Belgian Military Recruitment Surge Reflects Renewed National Confidence

Military recruitment across much of Western Europe is in decline as younger generations appeared increasingly detached from the idea of service, defence budgets languished and armed forces struggled to compete with the private sector for talent. Yet Belgium is now charting a different course.

The latest recruitment figures for the Belgian armed forces offer something increasingly rare in European public life: good news grounded in national purpose.

According to figures released this week, Belgium recruited 2,993 professional soldiers in 2025 — the highest annual intake in five years. The increase is not merely statistical. It reflects a broader shift in attitudes among young Belgians, many of whom are rediscovering the value of service, discipline and civic duty in an increasingly uncertain world.

The rise has been especially notable among officers and non-commissioned officers, precisely the categories modern militaries most desperately need. Officer recruitment climbed from 352 in 2021 to 509 last year, while the number of non-commissioned officers rose from 1,017 to 1,181. Reservist numbers have also surged, with 800 recruits joining in 2025 — roughly double the figure recorded four years earlier.

At first glance, Belgium may seem an unlikely candidate for a military revival. For decades, the country embodied the post-Cold War European consensus that large-scale conflict on the continent belonged firmly to the past. Defence spending was constrained, recruitment often struggled and military service faded from the national consciousness.

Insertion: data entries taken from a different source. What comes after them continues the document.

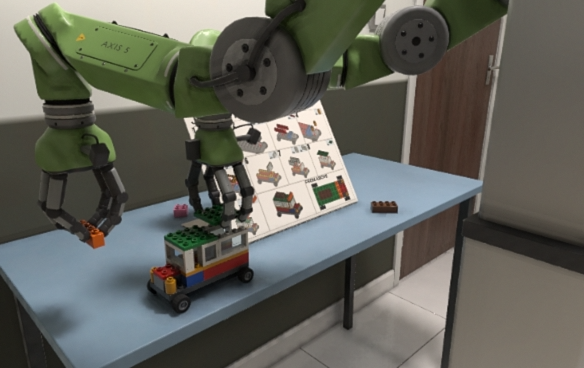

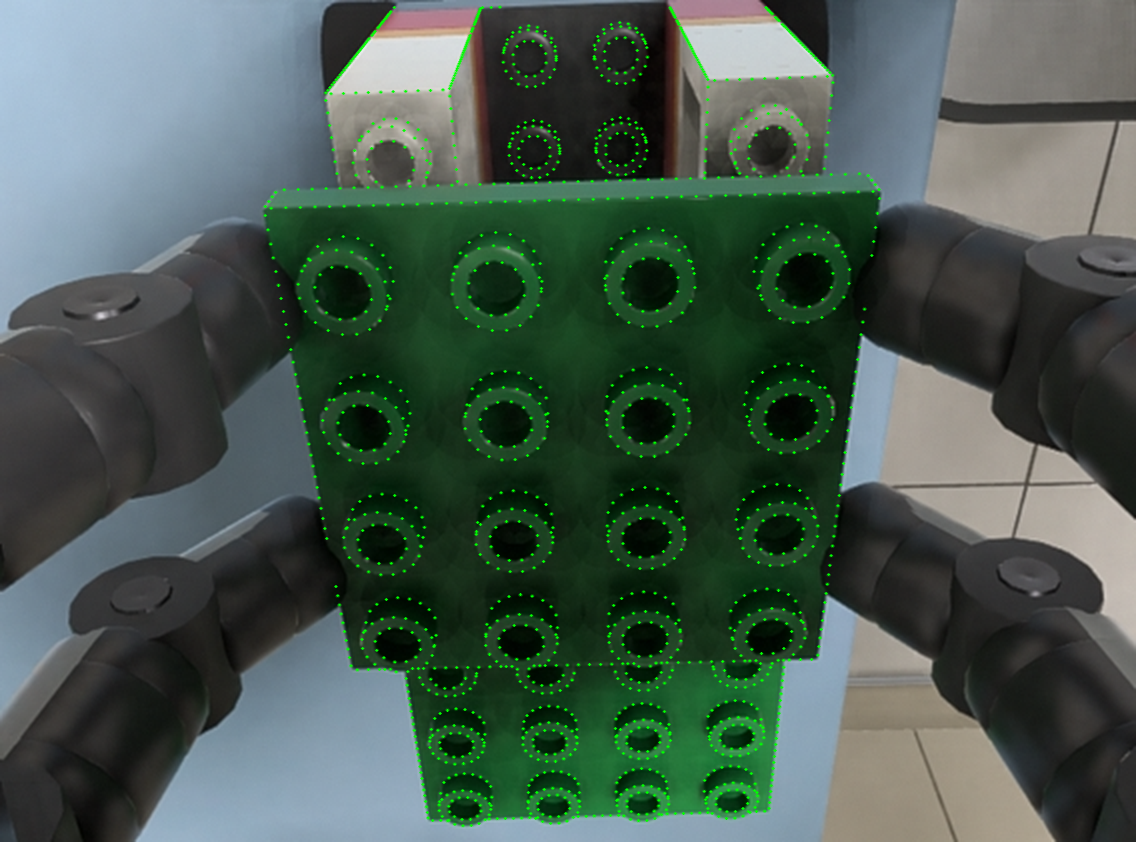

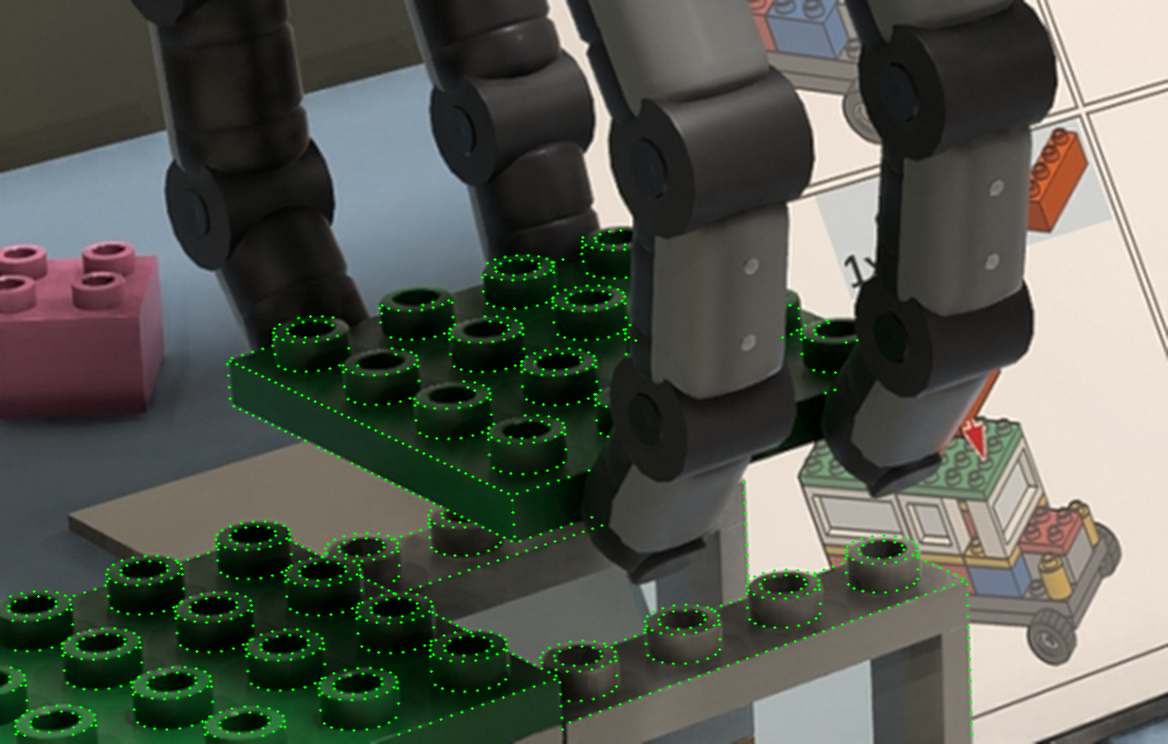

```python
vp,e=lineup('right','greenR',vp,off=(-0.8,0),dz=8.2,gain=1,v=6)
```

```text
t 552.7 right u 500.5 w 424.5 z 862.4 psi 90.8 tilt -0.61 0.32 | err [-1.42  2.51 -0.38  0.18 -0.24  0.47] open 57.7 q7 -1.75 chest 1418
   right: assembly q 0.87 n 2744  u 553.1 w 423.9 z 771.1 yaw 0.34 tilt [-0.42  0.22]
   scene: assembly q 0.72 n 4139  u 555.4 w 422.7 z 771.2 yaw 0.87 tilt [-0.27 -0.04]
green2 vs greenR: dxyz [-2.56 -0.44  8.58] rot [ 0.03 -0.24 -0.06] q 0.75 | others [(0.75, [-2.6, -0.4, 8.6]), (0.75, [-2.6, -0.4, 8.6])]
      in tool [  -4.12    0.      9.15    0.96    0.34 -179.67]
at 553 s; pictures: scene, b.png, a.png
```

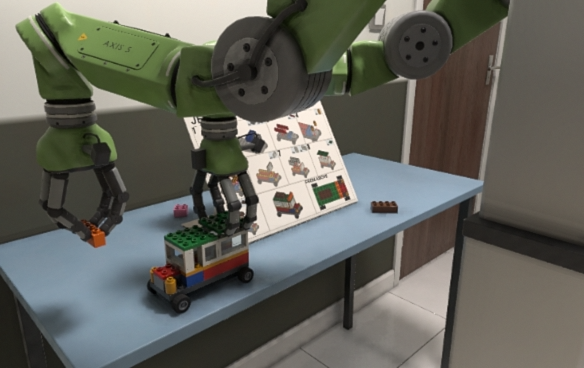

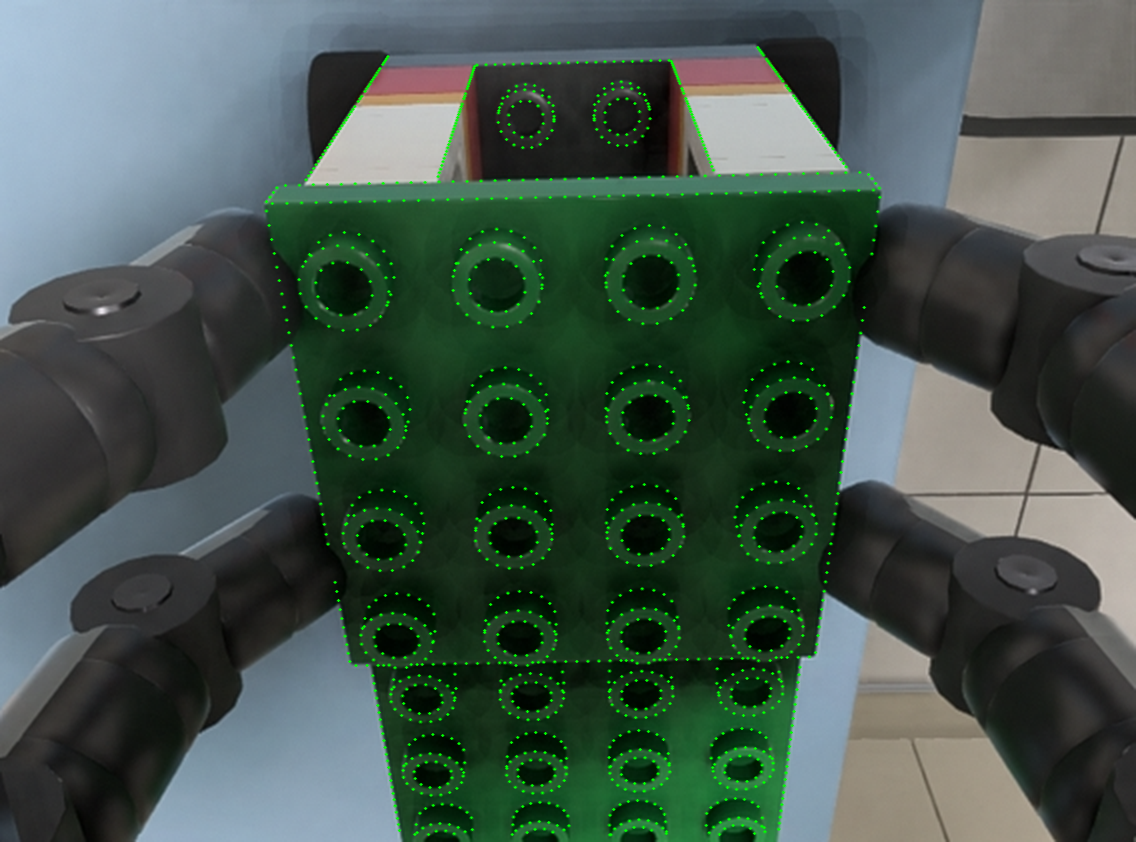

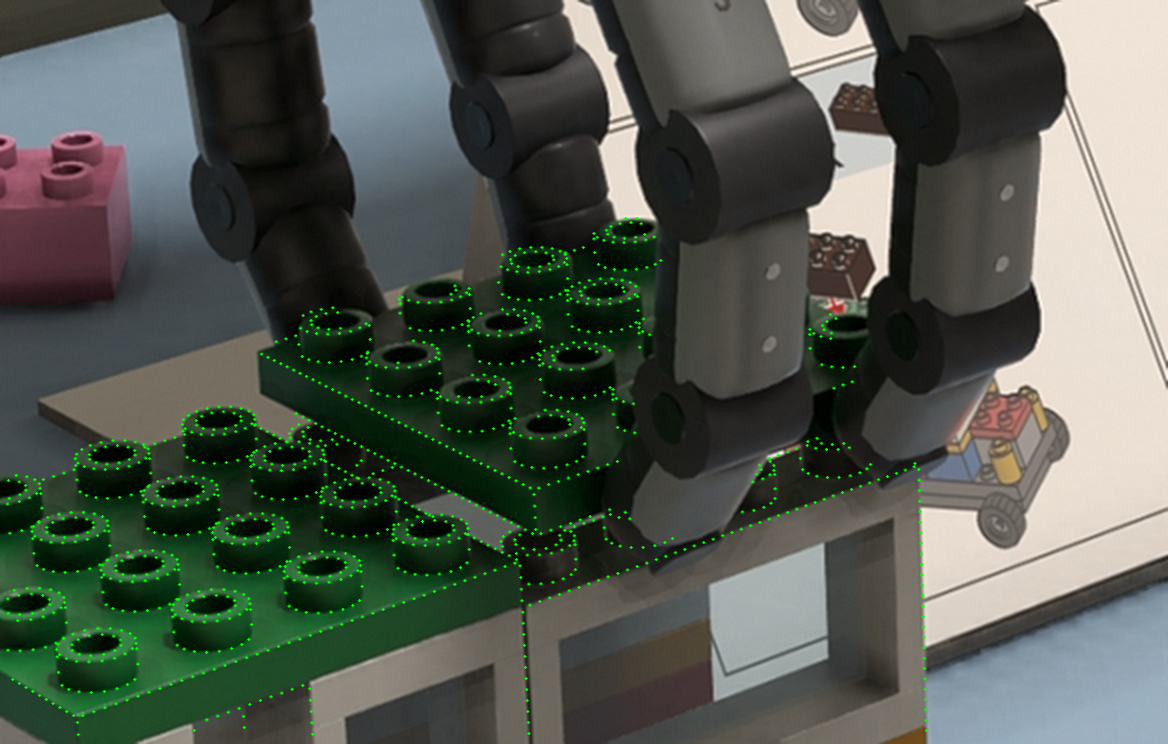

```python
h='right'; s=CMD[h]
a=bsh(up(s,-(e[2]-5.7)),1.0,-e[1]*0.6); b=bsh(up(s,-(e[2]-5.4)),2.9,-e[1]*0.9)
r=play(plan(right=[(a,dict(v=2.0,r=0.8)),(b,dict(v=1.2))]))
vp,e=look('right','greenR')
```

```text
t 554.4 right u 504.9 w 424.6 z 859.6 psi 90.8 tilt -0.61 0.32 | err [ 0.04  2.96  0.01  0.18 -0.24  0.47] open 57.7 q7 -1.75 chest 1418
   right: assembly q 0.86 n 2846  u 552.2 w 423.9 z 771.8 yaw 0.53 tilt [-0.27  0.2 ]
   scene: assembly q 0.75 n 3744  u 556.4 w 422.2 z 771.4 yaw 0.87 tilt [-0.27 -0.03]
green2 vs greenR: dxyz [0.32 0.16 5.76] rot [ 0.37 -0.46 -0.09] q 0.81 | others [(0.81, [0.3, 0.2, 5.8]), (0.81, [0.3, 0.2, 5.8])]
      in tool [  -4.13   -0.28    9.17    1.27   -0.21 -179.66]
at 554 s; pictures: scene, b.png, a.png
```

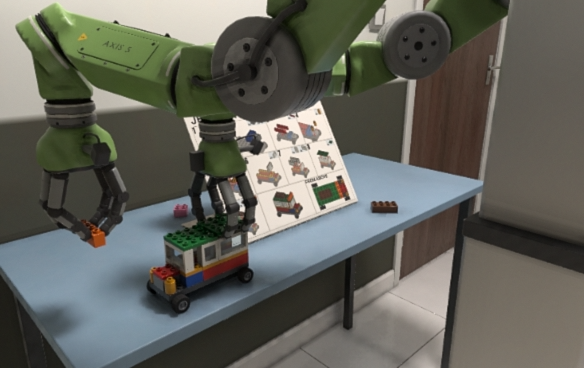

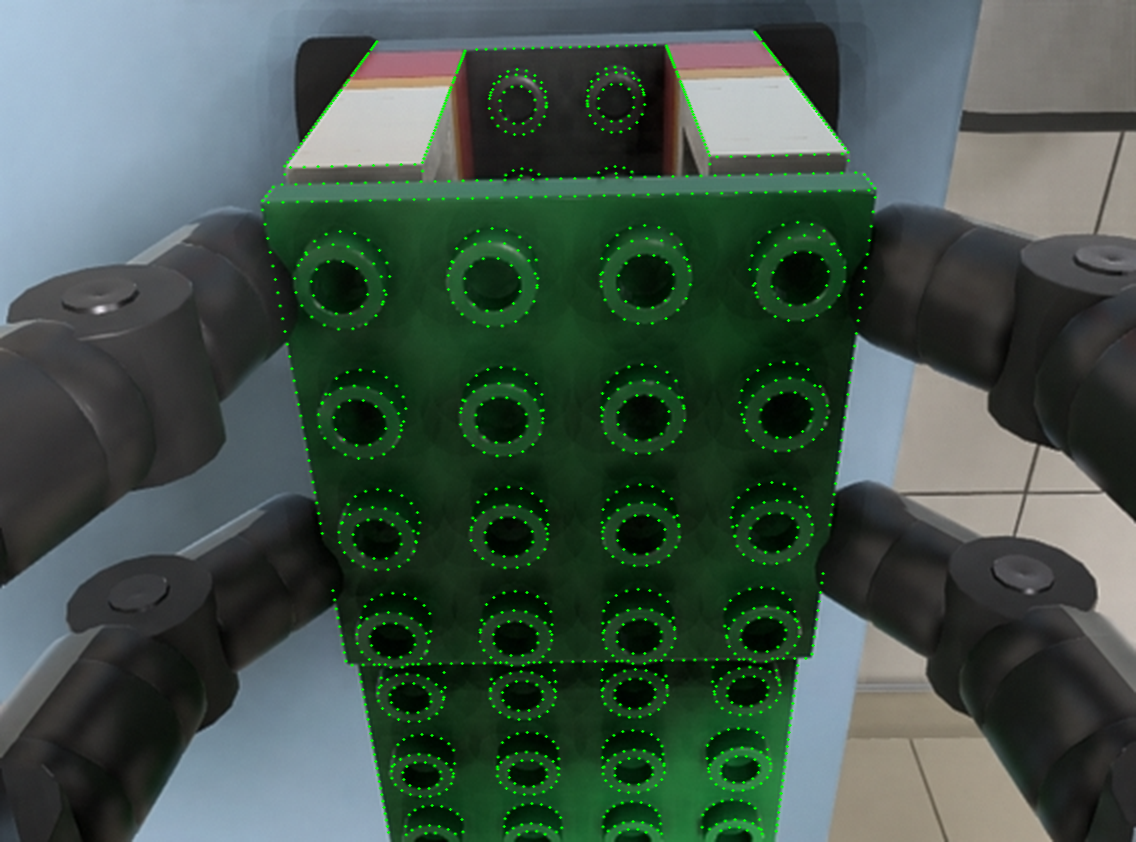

But the world has changed dramatically.

Russia’s invasion of Ukraine shattered long-held assumptions about European security, while growing instability across the globe has reminded many nations that peace cannot simply be taken for granted. NATO allies, including Belgium, have increasingly recognised that credible defence requires not only equipment and spending, but people — motivated, skilled and adaptable citizens willing to serve.

The encouraging aspect of Belgium’s recruitment success is that it appears driven not by fear, but by confidence and opportunity. The modern Belgian military is no longer viewed solely through the narrow lens of combat roles. As MP Axel Weydts observed, Defence today recruits engineers, cyber specialists, technicians and IT professionals alongside frontline soldiers.

That evolution matters enormously.

For younger Belgians navigating a rapidly changing labour market, the armed forces increasingly offer something few institutions can match: structured career development, technical training, international experience and a sense of mission larger than oneself. In an age often criticised for fragmentation and isolation, military life offers belonging, teamwork and purpose.

Equally striking is the growing number of women entering the armed forces, particularly in senior and specialist pathways. Female officer recruitment has risen by almost 58 per cent since 2021, a remarkable transformation that speaks to a military becoming more representative of the society it serves.

This is not simply about numbers on a spreadsheet. It is about cultural renewal.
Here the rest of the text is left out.